By this same love it is necessary that all the other
rights and duties of the Marriage state be regulated as the words of the
Apostle: "Let the husband render the debt to the wife, and the wife also
in like manner to the husband," (1 Cor. 7, 3.)
express not only a Law of Justice but of Charity.
Domestic society being confirmed, therefore, by
this bond of love, there should flourish in it that "order of love," as
St. Augustine calls it. This order includes both the primacy of the
husband with regard to the wife and children, the ready subjection of the
wife and her willing obedience, which the Apostle commends in these words:
"Let women be subject to their husbands as to the Lord, because the husband
is the head of the wife, as Christ is the head of the Church." (Eph.
5, 22, 23.)
This subjection, however,does not deny or take away
the liberty which fully belongs to the woman both in view of her dignity
as a human person, and in view of her most noble office as wife and mother
and companion; nor does it bid her obey her husband's every request if
not in harmony with right reason or with the dignity due to wife; nor,
in fine, does it imply that the wife should be put on a level with those
persons who in are called minors, to whom it is not customary to allow
free exercise of their rights on account of their lack of mature judgment,
or of their ignorance of human affairs. But it forbids that exaggerated
liberty which cares not for the good of the family; it forbids that in
this body which is the family, the heart be separated from the head to
the great detriment of the whole body and the proximate danger of ruin.
For if the man is the head, the woman is the heart, and as he occupies
the chief place in ruling, so she may and ought to claim for herself the
chief place in love.
Again, this subjection of wife to husband in its
degediree and manner may vary according to the different condition of persons,
place and time. In fact, if the husband neglect his duty, it falls
to the wife to take his place in directing the family. But the structure
of the family and its fundamental law, established and confirmed by God,
must always and everywhere be maintained intact.
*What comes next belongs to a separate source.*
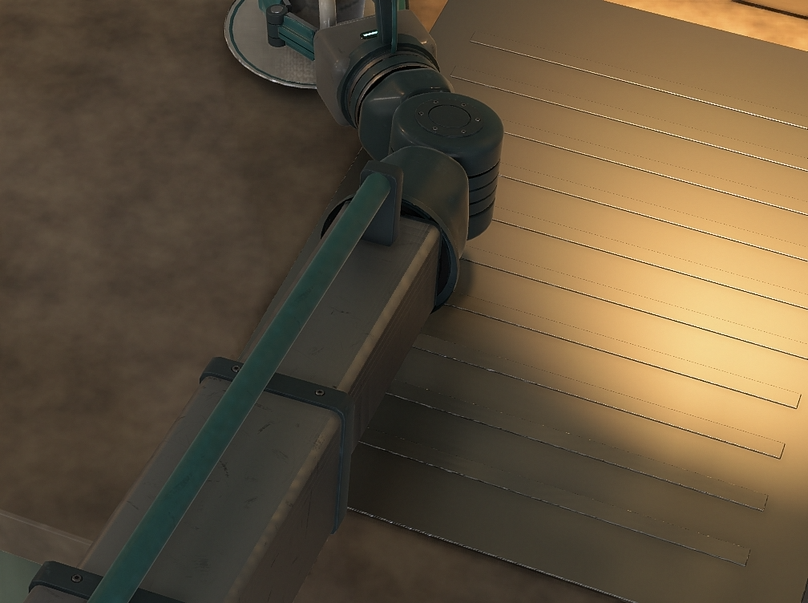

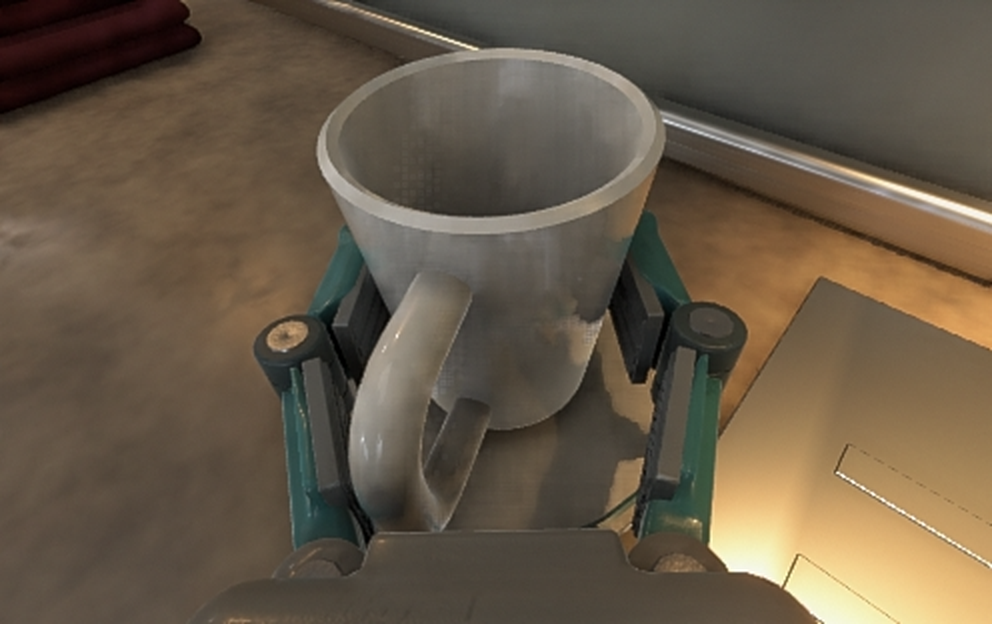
With great wisdom Our Predecessor Leo XIII, of happy
memory, in the Encyclical on Christian Marriage which We
have already mentioned, speaking of this order to be maintained between
man and wife, teaches: "The man is the ruler of the family, and the
head of the woman; but because she is flesh of his flesh and bone of his
bone, let her be subject and obent to the man, not as a servant but as
a companion, so that nothing be lacking of honor or of diginty in the obedience
which she pays. Let Divine Charity be the constant guide of their
mutual relations, both in him who rules and in her who obeys, since each
bears the image, the one of Christ, the other of the Church." (Encycl.
Arcanum
Divinae Sapientiae, 10 Febr. 1880.)
These, then, are the elements which compose the
blessing of conjugal faith: unity, chastity, charity, honorable noble obedience,
which are at the same time an enumeration of the benefits which are bestowed
on husband and wife in their married state, benefits by which the peace,
the dignity and the happiness of Matrimony are securely preserved and fostered.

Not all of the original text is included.